Garry Trudeau, like the “Doonesbury” comic strip he created almost 50 years ago, is an American institution. Just five years after its debut, he became the first comic-strip artist to win the Pulitzer Prize. That’s because “Doonesbury” was never just a comic strip, but a satirical, hilarious, and often unsettling examination of American political and cultural life from Vietnam to feminism.

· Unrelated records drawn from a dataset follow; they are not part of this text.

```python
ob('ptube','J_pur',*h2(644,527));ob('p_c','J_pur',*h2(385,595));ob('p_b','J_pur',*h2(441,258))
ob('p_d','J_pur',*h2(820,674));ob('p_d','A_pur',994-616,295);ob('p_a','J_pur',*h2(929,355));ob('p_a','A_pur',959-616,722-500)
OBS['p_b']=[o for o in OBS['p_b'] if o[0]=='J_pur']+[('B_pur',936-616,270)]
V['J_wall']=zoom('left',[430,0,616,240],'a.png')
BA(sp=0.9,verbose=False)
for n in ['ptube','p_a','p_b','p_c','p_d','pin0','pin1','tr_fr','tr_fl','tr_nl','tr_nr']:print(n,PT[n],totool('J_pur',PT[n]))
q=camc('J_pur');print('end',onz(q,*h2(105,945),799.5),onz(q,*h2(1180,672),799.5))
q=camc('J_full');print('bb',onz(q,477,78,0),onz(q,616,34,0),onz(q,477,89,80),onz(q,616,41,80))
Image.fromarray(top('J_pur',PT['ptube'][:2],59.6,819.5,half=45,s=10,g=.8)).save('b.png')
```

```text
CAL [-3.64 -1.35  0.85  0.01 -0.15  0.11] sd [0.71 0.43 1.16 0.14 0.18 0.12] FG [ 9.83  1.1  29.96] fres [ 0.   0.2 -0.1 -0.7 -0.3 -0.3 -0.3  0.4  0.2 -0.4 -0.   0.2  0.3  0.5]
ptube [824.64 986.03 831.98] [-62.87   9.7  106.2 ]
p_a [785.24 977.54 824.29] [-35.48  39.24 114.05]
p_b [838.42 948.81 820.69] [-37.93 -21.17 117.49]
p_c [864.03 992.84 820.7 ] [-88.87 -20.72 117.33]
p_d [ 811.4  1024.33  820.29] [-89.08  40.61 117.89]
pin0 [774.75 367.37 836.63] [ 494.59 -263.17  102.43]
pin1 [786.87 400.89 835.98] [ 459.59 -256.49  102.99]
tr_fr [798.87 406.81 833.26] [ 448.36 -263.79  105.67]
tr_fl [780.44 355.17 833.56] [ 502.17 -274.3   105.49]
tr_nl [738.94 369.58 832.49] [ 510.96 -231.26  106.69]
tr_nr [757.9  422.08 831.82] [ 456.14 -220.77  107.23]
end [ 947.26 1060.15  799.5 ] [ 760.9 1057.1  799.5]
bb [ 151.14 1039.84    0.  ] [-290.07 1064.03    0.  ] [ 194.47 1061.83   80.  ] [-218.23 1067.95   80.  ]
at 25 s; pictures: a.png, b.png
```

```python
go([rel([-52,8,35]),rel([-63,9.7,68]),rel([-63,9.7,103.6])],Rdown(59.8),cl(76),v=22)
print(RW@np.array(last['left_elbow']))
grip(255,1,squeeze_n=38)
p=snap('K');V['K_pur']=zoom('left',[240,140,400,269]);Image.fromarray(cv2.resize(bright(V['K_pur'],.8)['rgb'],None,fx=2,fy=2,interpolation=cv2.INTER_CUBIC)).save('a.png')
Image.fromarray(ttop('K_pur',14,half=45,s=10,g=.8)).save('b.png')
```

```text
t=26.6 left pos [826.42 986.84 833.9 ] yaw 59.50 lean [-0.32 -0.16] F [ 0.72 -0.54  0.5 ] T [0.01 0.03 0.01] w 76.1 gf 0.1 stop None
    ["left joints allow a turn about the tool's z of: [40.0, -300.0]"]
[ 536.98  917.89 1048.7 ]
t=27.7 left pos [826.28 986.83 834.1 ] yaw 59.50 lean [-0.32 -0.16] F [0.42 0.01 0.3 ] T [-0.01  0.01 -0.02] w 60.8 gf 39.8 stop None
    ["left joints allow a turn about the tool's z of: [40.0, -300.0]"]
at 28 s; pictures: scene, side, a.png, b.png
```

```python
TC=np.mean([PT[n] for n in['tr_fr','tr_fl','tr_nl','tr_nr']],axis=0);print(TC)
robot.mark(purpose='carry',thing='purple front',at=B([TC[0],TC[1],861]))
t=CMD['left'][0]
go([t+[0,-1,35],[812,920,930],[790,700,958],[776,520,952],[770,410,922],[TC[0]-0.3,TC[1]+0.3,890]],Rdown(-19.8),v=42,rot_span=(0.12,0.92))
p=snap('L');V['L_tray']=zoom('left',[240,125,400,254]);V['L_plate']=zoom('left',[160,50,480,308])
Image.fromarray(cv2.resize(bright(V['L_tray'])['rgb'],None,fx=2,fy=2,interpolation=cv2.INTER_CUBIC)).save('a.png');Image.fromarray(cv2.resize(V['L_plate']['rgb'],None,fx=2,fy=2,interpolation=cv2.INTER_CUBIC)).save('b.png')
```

Trudeau’s keen insight and biting wit hasn’t been confined to the comics: He’s brought it to op-ed pages; to television in the series “Alpha House” and his collaboration with Robert Altman, “Tanner ’88”; and to the stage with Doonesbury: The Musical Comedy and Rap Master Ronnie, both written with composer Elizabeth Swados. While remaining largely out of the public eye, Trudeau has been a public advocate on such issues as PTSD and literacy. 

Trudeau takes a look at the world he invented—and the wider one today—in a conversation with Michael Cavna, writer-artist and creator of the Washington Post’s Comic Riffs, for which he was the blog’s first interview subject. 

Trudeau’s book #SAD!: Doonesbury in the Time of Trump (Andrews McMeel Publishing) is available for sale and signing.